Additional Information

Official title A Randomized, Multicenter Phase III Clinical Trial Comparing Gemcitabine and Cisplatin With 5-Fluorouracil and Cisplatin in the Treatment of Recurrent or Metastatic Nasopharyngeal Carcinoma (NPC)
Principal investigator li zhang, doctor
Description Nasopharyngeal carcinoma (NPC) is most commonly seen in Southeast Asia, especially in southern and southeastern China ,where the incidence rate has been documented between 10 and 150 cases per 100,000 population per year. NPC is a radiosensitive tumor, and radiotherapy is considered to be the treatment of choice for most cases. The 5-year survival rate (all stages) is around 50% .In other words, more than half of the NPC cases will eventually fail radiotherapy and reasons of the failure are both local relapse and remote metastasis. For these advanced or metastatic NPC, chemotherapy is the most important therapeutics,and they are relatively responsive to chemotherapy compared to other head and neck cancers. The backbone of the treatment for recurrent/metastatic (R/M) NPC is cisplatin containing regimen, which is also regarded as the standard regimen for other squamous cell carcinoma of head and neck (SCCHN).
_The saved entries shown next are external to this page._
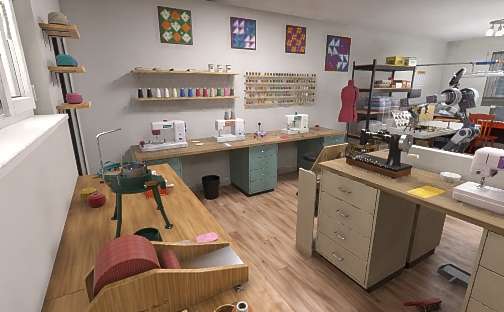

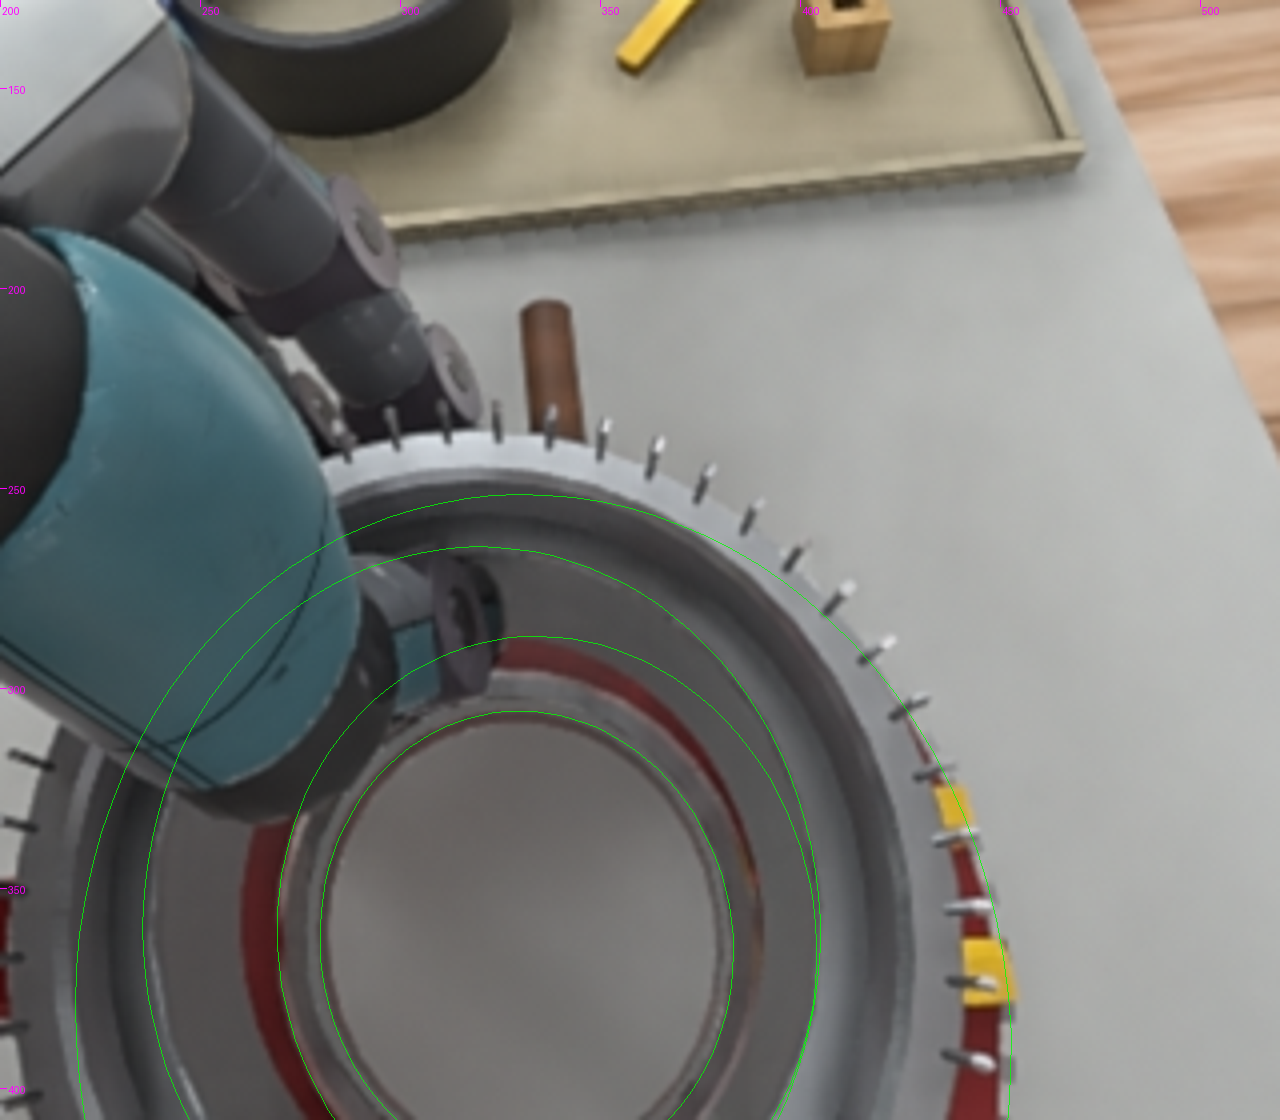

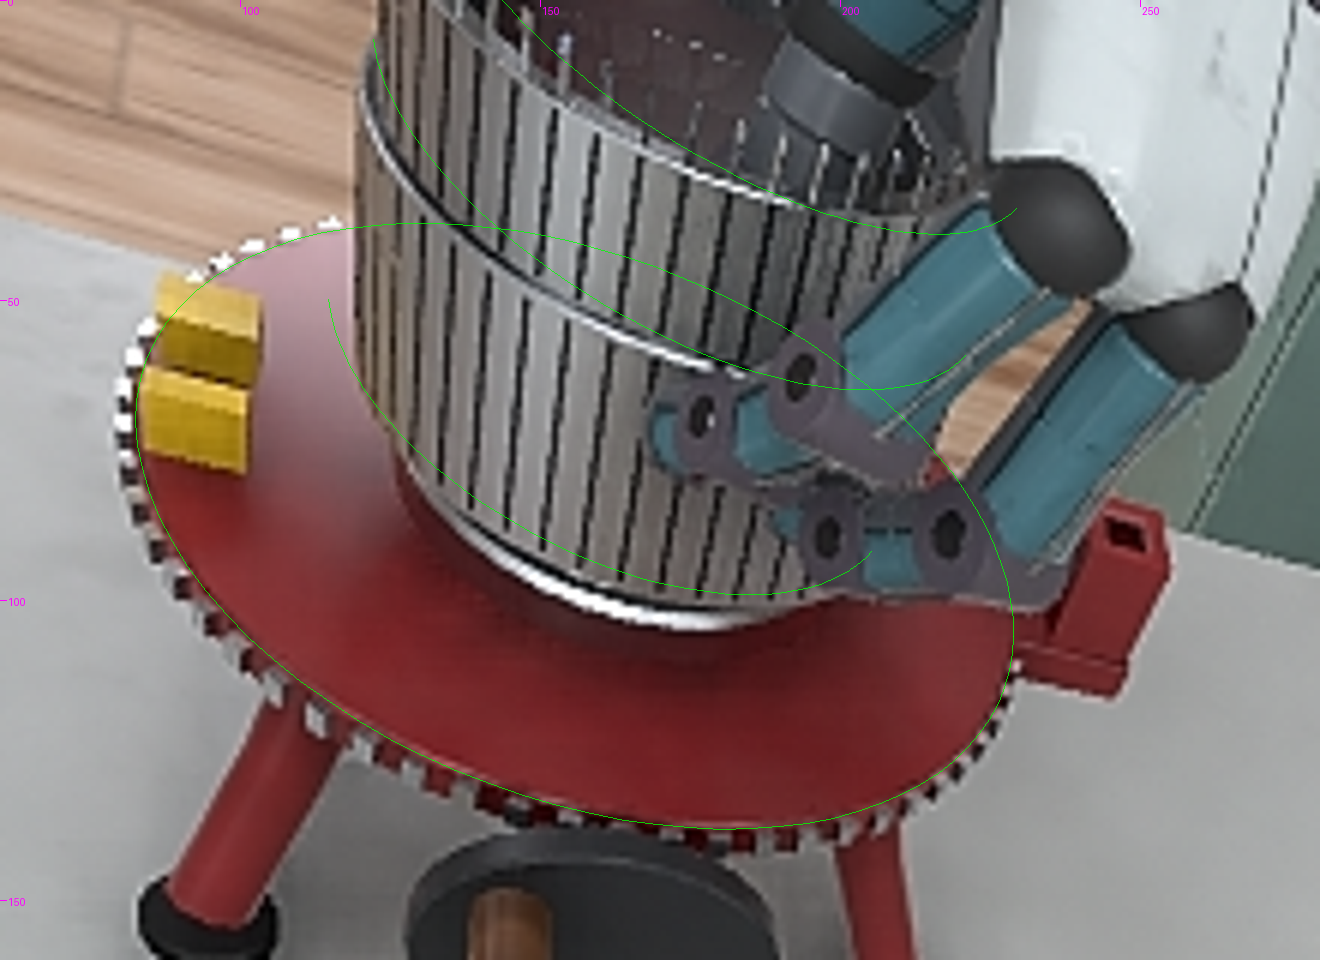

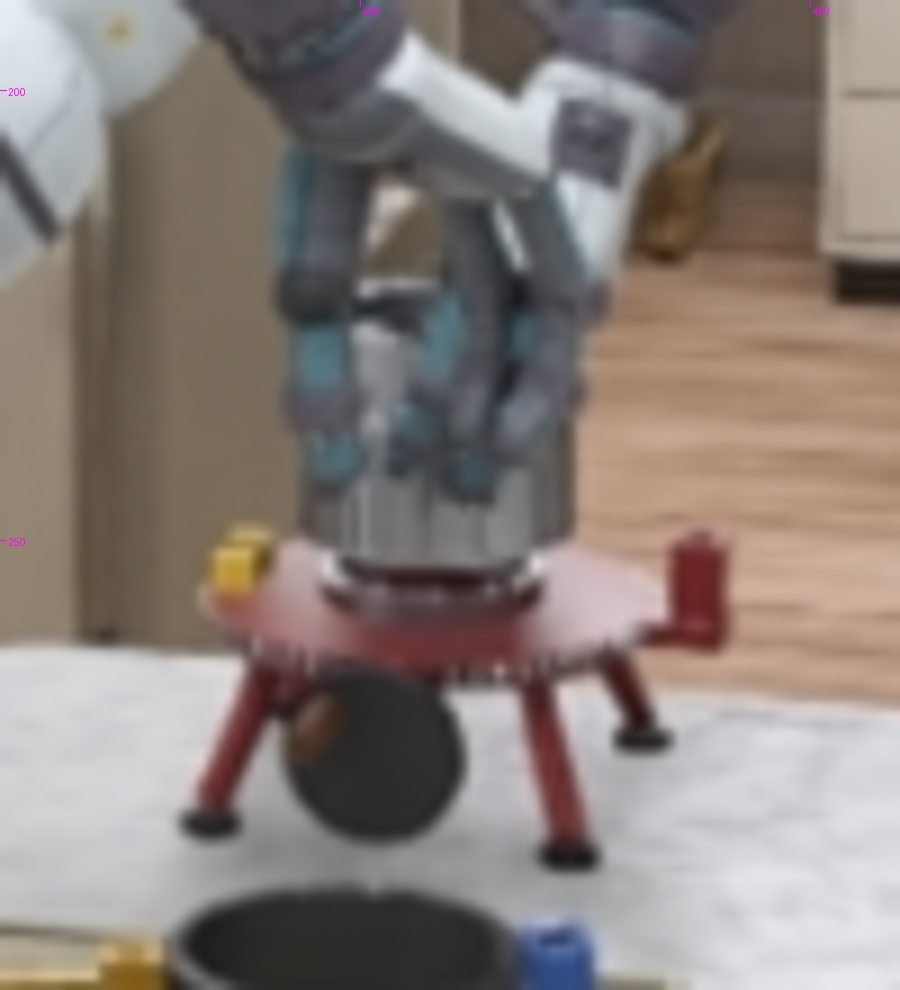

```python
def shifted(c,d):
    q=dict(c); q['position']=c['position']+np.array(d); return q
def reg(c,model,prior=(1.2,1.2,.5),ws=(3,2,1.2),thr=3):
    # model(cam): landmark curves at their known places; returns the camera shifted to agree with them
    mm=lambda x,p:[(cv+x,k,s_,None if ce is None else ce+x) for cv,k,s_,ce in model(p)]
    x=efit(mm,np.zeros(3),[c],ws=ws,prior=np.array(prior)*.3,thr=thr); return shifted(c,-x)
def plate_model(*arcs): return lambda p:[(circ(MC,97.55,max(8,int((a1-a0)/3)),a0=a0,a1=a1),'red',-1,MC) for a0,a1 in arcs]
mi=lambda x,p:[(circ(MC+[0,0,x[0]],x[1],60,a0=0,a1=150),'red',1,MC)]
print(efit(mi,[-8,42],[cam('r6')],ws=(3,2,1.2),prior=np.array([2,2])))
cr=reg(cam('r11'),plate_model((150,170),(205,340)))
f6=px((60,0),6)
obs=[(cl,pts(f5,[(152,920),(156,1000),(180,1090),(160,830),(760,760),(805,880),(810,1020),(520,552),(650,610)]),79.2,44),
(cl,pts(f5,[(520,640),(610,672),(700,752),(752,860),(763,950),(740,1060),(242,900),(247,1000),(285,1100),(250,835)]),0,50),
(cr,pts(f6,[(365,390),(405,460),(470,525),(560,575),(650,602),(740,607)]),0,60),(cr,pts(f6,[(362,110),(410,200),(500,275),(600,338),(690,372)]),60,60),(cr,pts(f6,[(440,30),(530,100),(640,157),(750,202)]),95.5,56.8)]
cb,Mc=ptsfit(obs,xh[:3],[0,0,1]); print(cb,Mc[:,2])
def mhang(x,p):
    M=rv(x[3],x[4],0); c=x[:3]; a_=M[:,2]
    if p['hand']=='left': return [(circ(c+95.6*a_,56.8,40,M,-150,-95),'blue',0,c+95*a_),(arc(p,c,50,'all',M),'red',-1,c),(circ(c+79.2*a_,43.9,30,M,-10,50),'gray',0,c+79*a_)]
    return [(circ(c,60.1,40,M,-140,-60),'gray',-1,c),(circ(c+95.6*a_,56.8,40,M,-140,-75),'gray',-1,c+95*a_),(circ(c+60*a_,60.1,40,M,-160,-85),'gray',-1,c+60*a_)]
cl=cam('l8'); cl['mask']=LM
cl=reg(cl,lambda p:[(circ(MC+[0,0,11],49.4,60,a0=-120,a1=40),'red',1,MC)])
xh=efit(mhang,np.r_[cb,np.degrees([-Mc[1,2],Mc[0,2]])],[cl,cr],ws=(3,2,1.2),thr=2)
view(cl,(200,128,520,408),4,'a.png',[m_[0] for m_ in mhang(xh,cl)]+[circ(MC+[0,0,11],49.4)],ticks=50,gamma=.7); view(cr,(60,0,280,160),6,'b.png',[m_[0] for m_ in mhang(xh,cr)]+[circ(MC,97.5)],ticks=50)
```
The FP regimen is widely used in R/M NPC patients now and its response rate is around 40%-65%,but the response period is usually short and the adverse reaction is frequent and badly tolerant, which influent the treatment compliance seriously. What's more, the catheters and pumps are necessary for continuous infusion of 5-Fluorouracil, which add to the cost, immobility and inconvenience of the treatment. Preclinical and clinical data show synergistic activity between gemcitabine and cisplatin without overlapping toxicity. Several clinical trials enrolling a minority of advanced NPC patients suggest GP regimen has promising effectiveness and well tolerated side effects, and they indicated a potential possibility that the GP regimen comes to the standard first line choice instead of the FP regimen
Trial information was received from ClinicalTrials.gov and was last updated in January 2016.
Information provided to ClinicalTrials.gov by Sun Yat-sen University.